Sin embargo, el aborto eugenésico probablemente es contrario a la Convención sobre los Derechos de las Personas con Discapacidad (2006), vinculante para los 119 países, España entre ellos, que la han ratificado hasta ahora. En septiembre de 2011, el Comité de la ONU encargado de vigilar el cumplimiento de la Convención, hizo una advertencia a España a propósito de la última reforma del aborto (2010). La nueva ley (2/2010) pasó de un régimen de indicaciones (peligro para la madre, deficiencias del feto, violación) a otro principalmente de plazos: ahora se puede abortar sin invocar motivo hasta la semana 14, por peligro para la madre o anomalías del feto hasta la 22 y sin límite de tiempo si este tiene una enfermedad grave e incurable. En sus observaciones, el Comité dice:“España debería abolir la distinción que hace la ley 2/2010 con respecto al plazo permitido para abortar, basada solo en la discapacidad”.

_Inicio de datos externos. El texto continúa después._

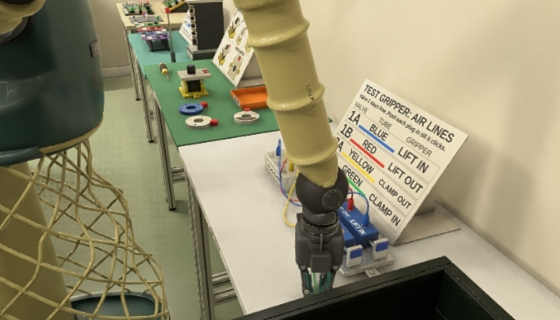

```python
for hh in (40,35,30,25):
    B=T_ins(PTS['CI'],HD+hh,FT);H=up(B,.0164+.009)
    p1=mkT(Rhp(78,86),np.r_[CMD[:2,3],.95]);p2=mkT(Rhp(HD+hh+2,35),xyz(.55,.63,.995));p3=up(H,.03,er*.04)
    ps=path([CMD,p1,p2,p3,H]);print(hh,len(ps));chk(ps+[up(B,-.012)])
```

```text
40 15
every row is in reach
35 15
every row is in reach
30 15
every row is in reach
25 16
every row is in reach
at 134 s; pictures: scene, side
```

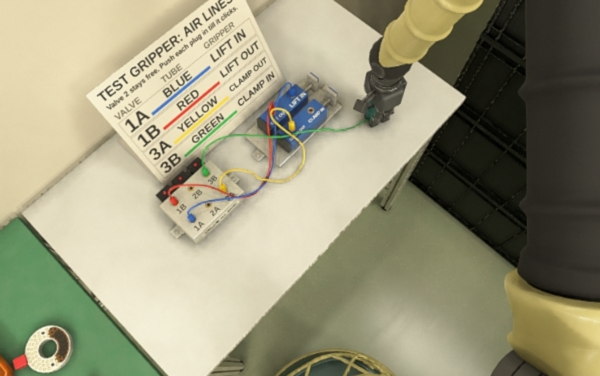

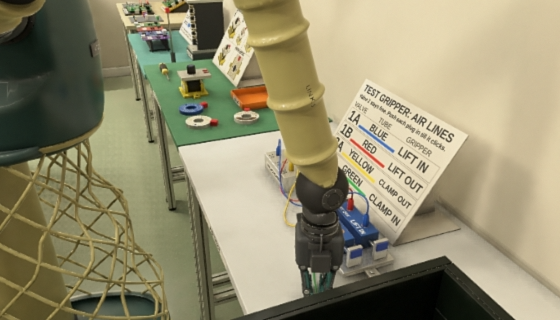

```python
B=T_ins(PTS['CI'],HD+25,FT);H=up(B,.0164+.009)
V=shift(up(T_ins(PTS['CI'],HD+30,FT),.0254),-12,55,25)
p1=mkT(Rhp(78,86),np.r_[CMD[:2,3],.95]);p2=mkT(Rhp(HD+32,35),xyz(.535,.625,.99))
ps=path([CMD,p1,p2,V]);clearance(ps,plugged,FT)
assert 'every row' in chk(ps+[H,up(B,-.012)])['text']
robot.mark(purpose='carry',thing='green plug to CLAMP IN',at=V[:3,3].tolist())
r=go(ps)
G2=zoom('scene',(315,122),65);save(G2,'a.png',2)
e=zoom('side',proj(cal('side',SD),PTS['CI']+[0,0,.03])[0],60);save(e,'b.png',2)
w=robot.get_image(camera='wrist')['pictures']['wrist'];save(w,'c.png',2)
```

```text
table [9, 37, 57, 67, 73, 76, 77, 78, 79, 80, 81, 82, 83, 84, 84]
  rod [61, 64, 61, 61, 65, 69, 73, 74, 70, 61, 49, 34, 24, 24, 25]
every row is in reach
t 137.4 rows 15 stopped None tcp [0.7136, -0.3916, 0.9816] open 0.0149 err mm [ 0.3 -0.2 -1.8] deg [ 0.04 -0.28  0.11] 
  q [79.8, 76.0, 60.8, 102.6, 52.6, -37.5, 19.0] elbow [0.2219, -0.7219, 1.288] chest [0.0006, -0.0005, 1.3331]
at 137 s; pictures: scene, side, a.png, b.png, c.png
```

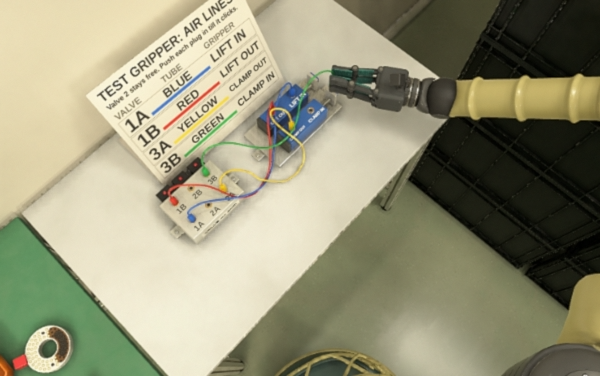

El Comité se basa en el artículo 10 de la Convención: “Los Estados Partes reafirman el derecho inherente a la vida de todos los seres humanos y adoptarán todas las medidas necesarias para garantizar el goce efectivo de ese derecho por las personas con discapacidad en igualdad de condiciones con las demás”. El sentido directo del texto es claro; pero si ha de entenderse compatible con el aborto, resulta que pone la igualdad por encima del derecho a la vida. Pues entonces la igualdad es una exigencia incondicionada, y en cambio se puede restringir al derecho a la vida, con tal que no se restrinja a unos más que a otros.

De todas formas, parece claro que la Convención al menos excluye el aborto eugenésico, admitido por casi un centenar de países, según el recuento de Pregnant Pause. Si esto se aplicara, más de medio mundo tendría que reformar sus leyes. Pero en España y unos cincuenta países más que permiten el aborto eugenésico y a la vez el aborto a petición hasta cierto momento, quitar el primero y dejar el segundo supondría eliminar la discriminación únicamente en los papeles. En la realidad, seguiría siendo legal abortar un feto discapacitado por el solo hecho de serlo, mientras se hiciera dentro del plazo en el que no hace falta dar razones. Pero si para abortar no todo motivo es lícito, ¿cómo se puede autorizar el aborto sin comprobar el motivo?

A veces da la impresión de que, para la mentalidad actual, la discriminación es la suprema injusticia. “Aborta si quieres, pero no discrimines”. Sin embargo, la igualdad tiene una quiebra fundamental si está reservado el derecho de admisión a la vida.